This study uses a global climate-energy-economy model to investigate potential implications of linking credits from reducing emissions from deforestation and forest degradation in developing countries to a global carbon market, focusing on reducing emissions from deforestation (RED) and effects on energy technology innovation. Integrating RED into a global carbon market lowers the estimated total costs of a policy to achieve 535 ppmv of CO 2 -equivalent concentrations in 2100 by up to 25 per cent. Alternatively, a global RED program could enable additional reductions of about 20 ppmv by 2100 with no added costs compared with an energy-sector-only policy. The results indicate that market linkage of RED induces modest reductions in clean energy innovation overall but slightly enhances development of particular technologies, including carbon capture and storage.
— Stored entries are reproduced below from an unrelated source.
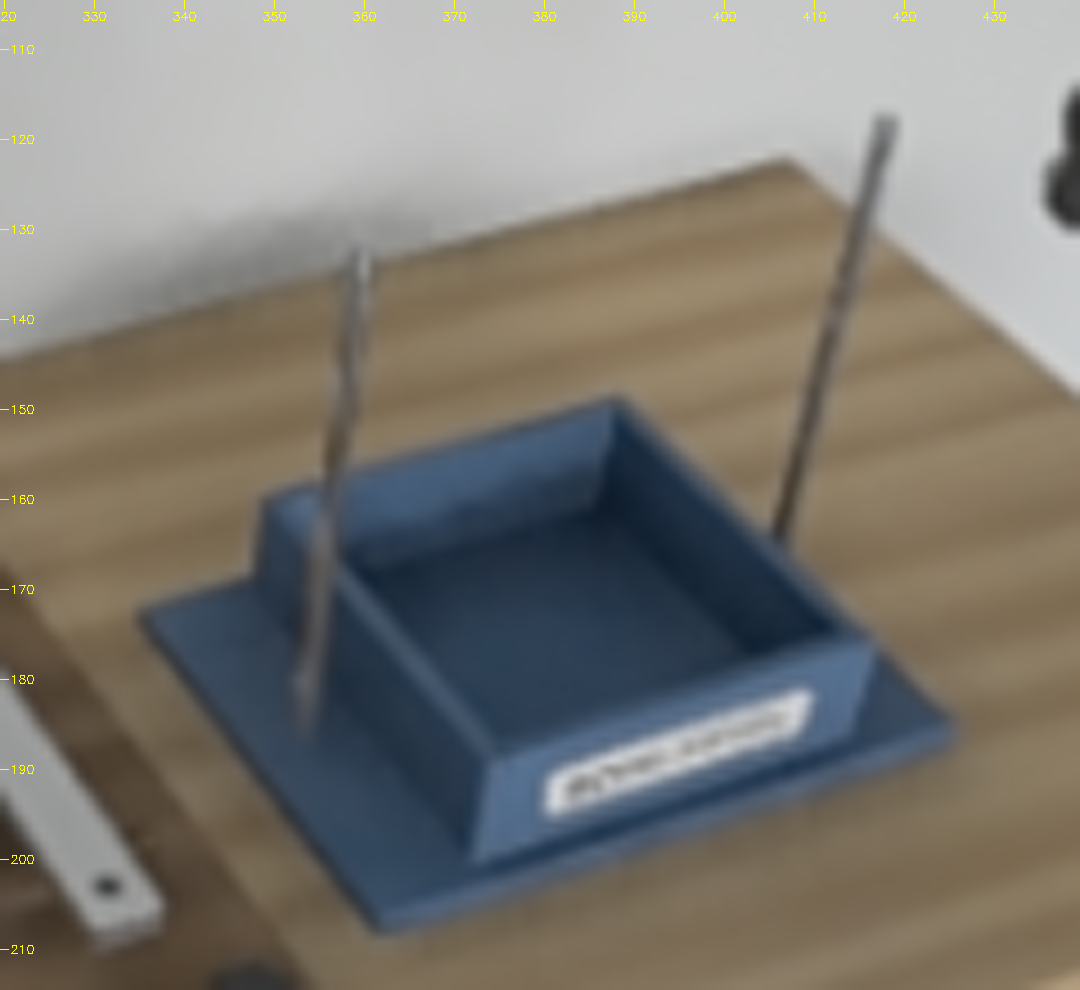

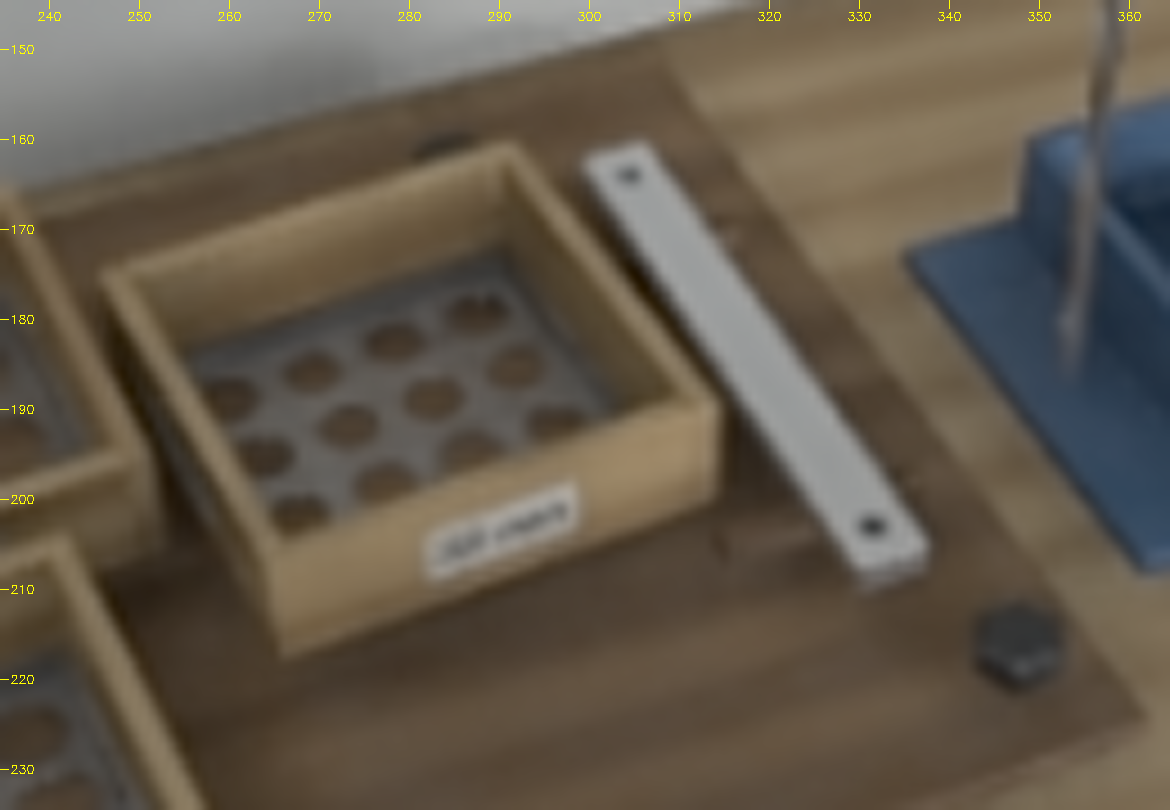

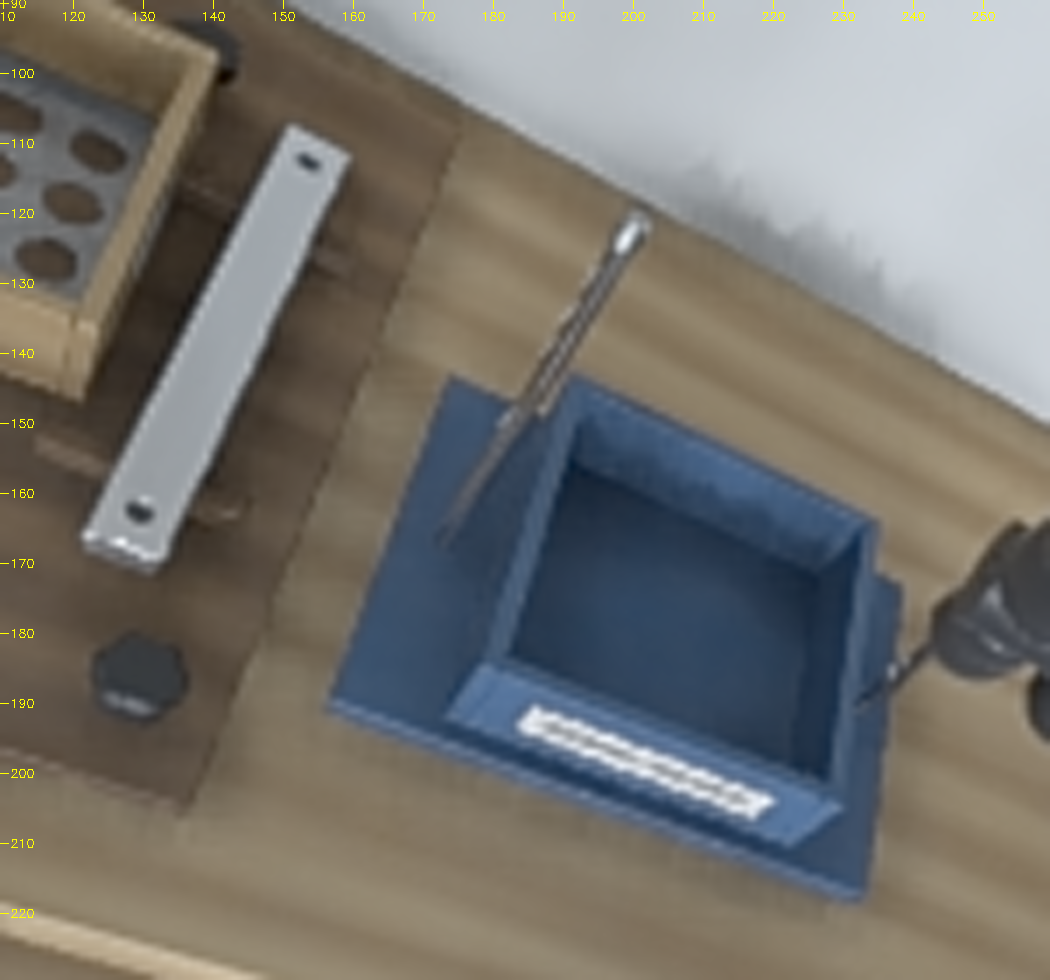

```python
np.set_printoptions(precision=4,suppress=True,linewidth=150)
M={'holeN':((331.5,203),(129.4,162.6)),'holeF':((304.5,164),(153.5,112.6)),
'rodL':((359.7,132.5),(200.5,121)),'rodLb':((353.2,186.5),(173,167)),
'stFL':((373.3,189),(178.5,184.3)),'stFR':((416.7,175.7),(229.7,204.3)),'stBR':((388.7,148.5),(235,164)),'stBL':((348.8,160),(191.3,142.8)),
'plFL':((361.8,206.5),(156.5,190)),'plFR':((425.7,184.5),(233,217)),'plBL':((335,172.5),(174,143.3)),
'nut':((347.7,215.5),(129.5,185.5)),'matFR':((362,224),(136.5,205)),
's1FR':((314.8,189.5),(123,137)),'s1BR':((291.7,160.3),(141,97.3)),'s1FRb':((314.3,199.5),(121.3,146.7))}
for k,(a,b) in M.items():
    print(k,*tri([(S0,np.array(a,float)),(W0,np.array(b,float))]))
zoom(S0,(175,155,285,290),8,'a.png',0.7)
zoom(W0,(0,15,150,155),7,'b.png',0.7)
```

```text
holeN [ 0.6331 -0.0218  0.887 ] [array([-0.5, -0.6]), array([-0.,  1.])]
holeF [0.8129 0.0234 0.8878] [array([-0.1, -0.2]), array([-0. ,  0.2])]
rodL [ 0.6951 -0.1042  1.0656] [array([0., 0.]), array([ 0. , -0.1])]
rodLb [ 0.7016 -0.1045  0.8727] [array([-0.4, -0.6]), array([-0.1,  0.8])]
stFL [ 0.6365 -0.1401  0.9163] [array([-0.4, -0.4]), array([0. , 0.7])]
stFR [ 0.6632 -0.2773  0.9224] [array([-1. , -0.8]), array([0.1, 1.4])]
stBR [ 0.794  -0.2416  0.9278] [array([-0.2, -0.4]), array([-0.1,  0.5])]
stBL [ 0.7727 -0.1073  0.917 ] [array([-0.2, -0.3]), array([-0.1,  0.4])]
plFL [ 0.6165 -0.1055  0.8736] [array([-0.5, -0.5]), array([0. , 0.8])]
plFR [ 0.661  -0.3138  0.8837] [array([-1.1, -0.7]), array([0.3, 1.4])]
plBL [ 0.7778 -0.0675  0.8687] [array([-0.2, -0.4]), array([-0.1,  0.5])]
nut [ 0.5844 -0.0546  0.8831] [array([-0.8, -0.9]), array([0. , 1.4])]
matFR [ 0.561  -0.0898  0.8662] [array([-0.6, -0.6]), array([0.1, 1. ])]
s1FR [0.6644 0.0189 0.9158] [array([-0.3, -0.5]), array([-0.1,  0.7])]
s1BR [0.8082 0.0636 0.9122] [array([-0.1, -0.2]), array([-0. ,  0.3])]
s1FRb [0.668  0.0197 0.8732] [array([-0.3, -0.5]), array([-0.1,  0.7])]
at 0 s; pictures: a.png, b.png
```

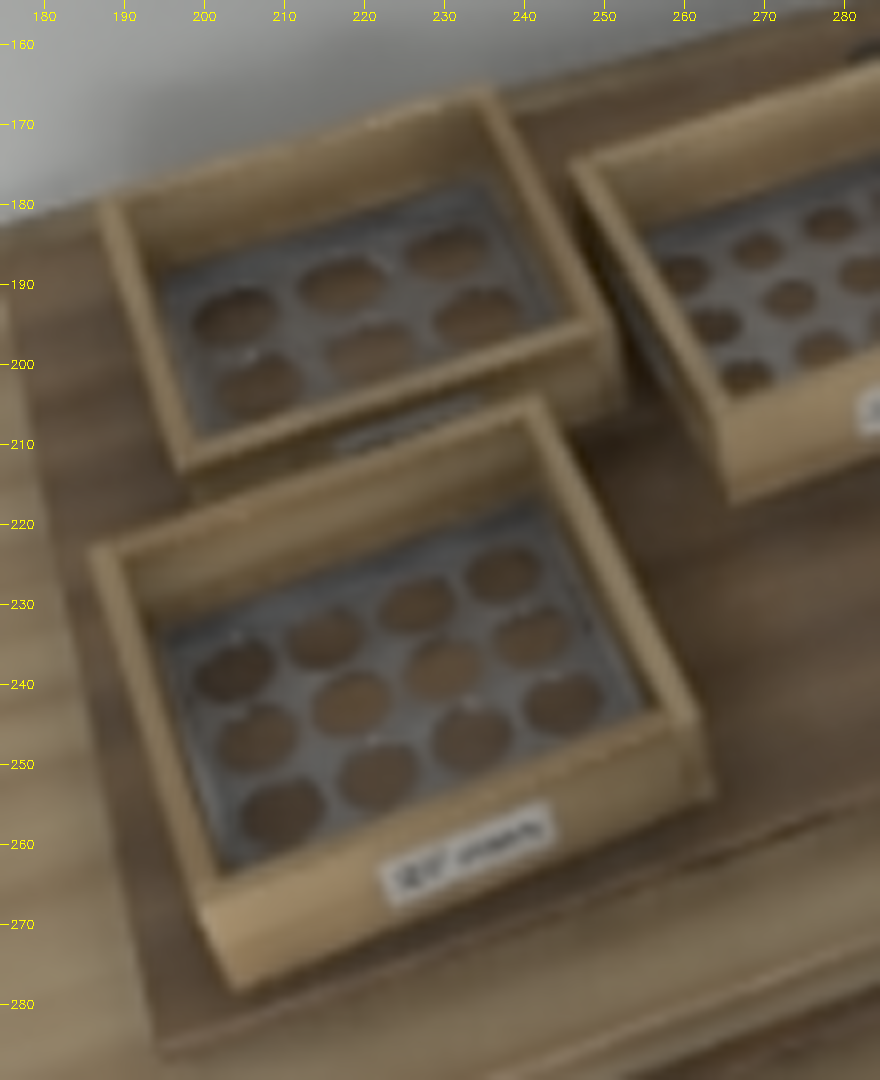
We also find that RED in combination with credit banking encourages greater mitigation in the near term, enhancing flexibility to potentially tighten emission targets at lower cost in response to future information.

Suggested Citation

  • Bosetti, Valentina & Lubowski, Ruben & Golub, Alexander & Markandya, Anil, 2011. "Linking reduced deforestation and a global carbon market: implications for clean energy technology and policy flexibility," Environment and Development Economics, Cambridge University Press, vol. 16(04), pages 479-505, August.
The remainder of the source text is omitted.